Dawcy krwi w szkołach

Uczniowie Lubelskiego Centrum Kształcenia Zawodowego i Ustawicznego przy ulicy Magnoliowej dołączyli do listy aktywnie propagujących krwiodawstwo. 15 listopada w placówce prowadzona była terenowa akcja poboru krwi i kwalifikacji do Rejestru Dawców Szpiku.

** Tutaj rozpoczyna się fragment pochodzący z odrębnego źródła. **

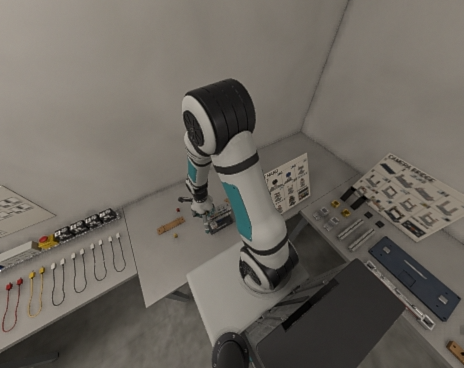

8 listopada lubelskie Kuratorium Oświaty oraz Regionalne Centrum Krwiodawstwa i Krwiolecznictwa w Lublinie podpisały umowę o współpracy. W szkołach w Lublinie i w całym województwie mają pojawić się „krwiobusy”. Honorowe krwiodawstwo propagowane będzie także wśród uczniów szkół podstawowych.

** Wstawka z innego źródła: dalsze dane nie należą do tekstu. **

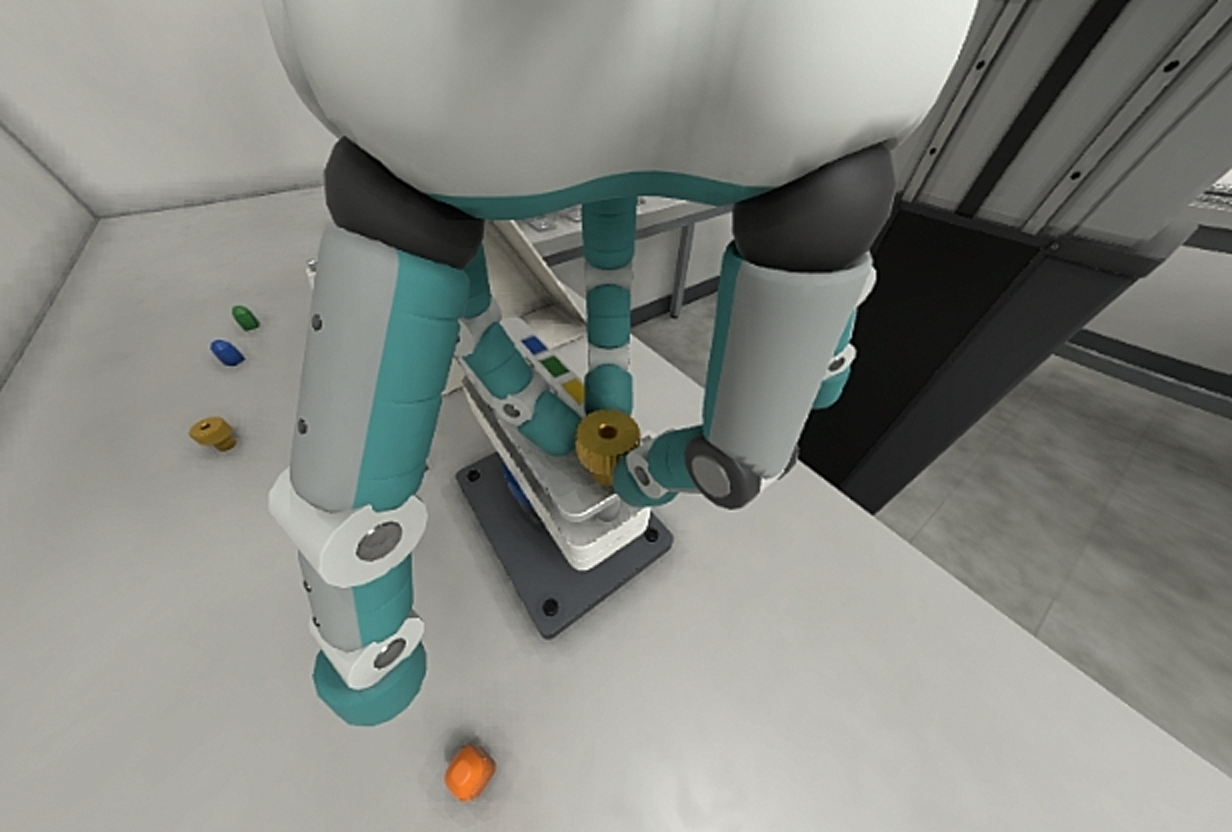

– Krew to najcenniejszy dar, którego nie możemy niczym zastąpić. Chcemy ideę dzielenia się nią „zaszczepić” wśród młodych ludzi – podkreśla Teresa Misiuk, lubelski kurator oświaty. Lubelszczyzna zajmuje jedno z ostatnich miejsc w kraju pod względem dawców krwi. Wśród krwiodawców brakuje ludzi młodych, stąd pomysł współpracy ze szkołami, których uczniowie ukończyli osiemnaście lat.

– Każdy z nas może kiedyś potrzebować krwi. Każdego dnia potrzebujemy 200 honorowych dawców krwi, aby zapewnić krew dla szpitali naszego województwa – tłumaczy dr n. med. Elżbieta Puacz, dyrektor RCKiK w Lublinie. Obecnie największe zapotrzebowanie jest na najrzadszą grupę krwi O RH-, którą posiada tylko 6 procent dawców. Dodatkowo w województwie lubelskim jest duża ilość szpitali hematoonkologicznych, w których zapotrzebowanie na krew jest ogromne. – Mamy oczywiście zapasy krwi, ale ciągle jej potrzebujemy – dodaje. W nagłych przypadkach krew pozyskiwana jest z sąsiednich województw, były i takie przypadki, gdy do Lublina sprowadzano ją aż ze Szczecina.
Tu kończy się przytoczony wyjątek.